There were times they doubted the design. There were times they doubted they would meet deadlines. There were times they doubted whether they would ever complete construction. However, after more than two years, the hard work and perseverance by students from the University of Denver’s Burns School and the University of California at Berkeley paid off. The team took third place in the U.S. Department of Energy’s Solar Decathlon competition, which took place Oct. 5-15 in Denver.
“Getting the house here was winning and everything else was icing on top of the cake,” says Sam Durkin, the student project manager from UC Berkeley. “We put something together that was an amazing finished product. It really is the people who put their hearts and souls into the house that made the house so special.”
Eleven student teams from around the world competed in 10 different categories that included architectural design, water conservation, energy production and even communication strategy. The DU/UC Berkeley team performed exceptionally well in the four that were not subjective and that measured the overall efficiency of the home. The team finished first in appliances; second in energy; second in health and comfort — which tracks whether the home traps the cold and warm air it produces — and second in home life, which measures whether the house is capable of being a home.
Students from UC Berkeley were accepted into the competition in 2015 and started working on planning and designing the home. Earlier this year they partnered with DU’s Franklin L. Burns School of Real Estate and Construction Management to make the home a reality.

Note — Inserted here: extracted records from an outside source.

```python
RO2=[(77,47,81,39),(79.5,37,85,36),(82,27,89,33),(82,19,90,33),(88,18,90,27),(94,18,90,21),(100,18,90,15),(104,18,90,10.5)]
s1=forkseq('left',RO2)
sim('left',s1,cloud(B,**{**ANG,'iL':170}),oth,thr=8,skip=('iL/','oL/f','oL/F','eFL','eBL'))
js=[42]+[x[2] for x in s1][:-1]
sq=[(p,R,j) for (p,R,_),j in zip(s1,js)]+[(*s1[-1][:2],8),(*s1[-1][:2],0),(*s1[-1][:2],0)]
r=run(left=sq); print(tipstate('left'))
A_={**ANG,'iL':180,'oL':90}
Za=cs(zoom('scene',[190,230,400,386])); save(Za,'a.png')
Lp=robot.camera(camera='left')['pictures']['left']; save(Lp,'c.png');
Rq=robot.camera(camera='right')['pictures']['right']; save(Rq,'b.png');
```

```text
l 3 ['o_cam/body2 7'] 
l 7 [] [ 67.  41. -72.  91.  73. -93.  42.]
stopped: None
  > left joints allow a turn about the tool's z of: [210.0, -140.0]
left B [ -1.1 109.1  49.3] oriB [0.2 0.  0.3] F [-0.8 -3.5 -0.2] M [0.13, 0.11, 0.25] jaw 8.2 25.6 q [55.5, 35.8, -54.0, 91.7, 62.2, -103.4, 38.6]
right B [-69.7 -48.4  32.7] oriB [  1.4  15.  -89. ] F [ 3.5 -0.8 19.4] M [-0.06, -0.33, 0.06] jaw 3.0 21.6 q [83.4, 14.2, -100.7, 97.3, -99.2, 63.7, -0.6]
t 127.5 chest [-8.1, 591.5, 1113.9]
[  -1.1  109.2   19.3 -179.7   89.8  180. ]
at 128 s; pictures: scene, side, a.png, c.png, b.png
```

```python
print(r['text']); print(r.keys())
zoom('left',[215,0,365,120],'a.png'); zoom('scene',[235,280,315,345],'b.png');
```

“Without [the Berkeley team], we couldn’t even have been here. On the flip side, without DU, we couldn’t have gotten finished,” says Eric Holt, an assistant professor in the Burns School who advised students on the project. “This has been a phenomenal melding of two great schools who realized the design strengths versus the construction management strengths. We needed each other to do this.”
With the competition now complete, the DU/UC Berkeley home will be donated to Habitat for Humanity, which will prepare it for a Denver family in need.
“I think we are all excited that a family gets to live in the third-place solar decathlon home,” Durkin says. “We didn’t want to see it go to waste. It did awesome here, but now it has a future and it’s going to be someone’s real home and that’s special.”
Three other homes — belonging to teams from Missouri University of Science and Technology; University of California, Davis; Embry-Riddle Aeronautical University; and Daytona State College —also will remain in Denver and will likely go to families in need.
For Holt, he is already looking to the future. The international competition returns to Denver in 2020, and he is ready to put together a team representing the University of Denver.
“This is not a construction management competition; this is a full collaborative and entire university competition,” Holt says. “This competition fits the mission of DU being a very hands-on learning opportunity and then ties it back to the community — we built a house for the Denver community.”
Wow! Fantastic! As an alum who has been an investor in renewable energy startups since 2003, I am thrilled to see this effort. Can we see more pictures of the home?
Yes, absolutely. How would it be best to send them over?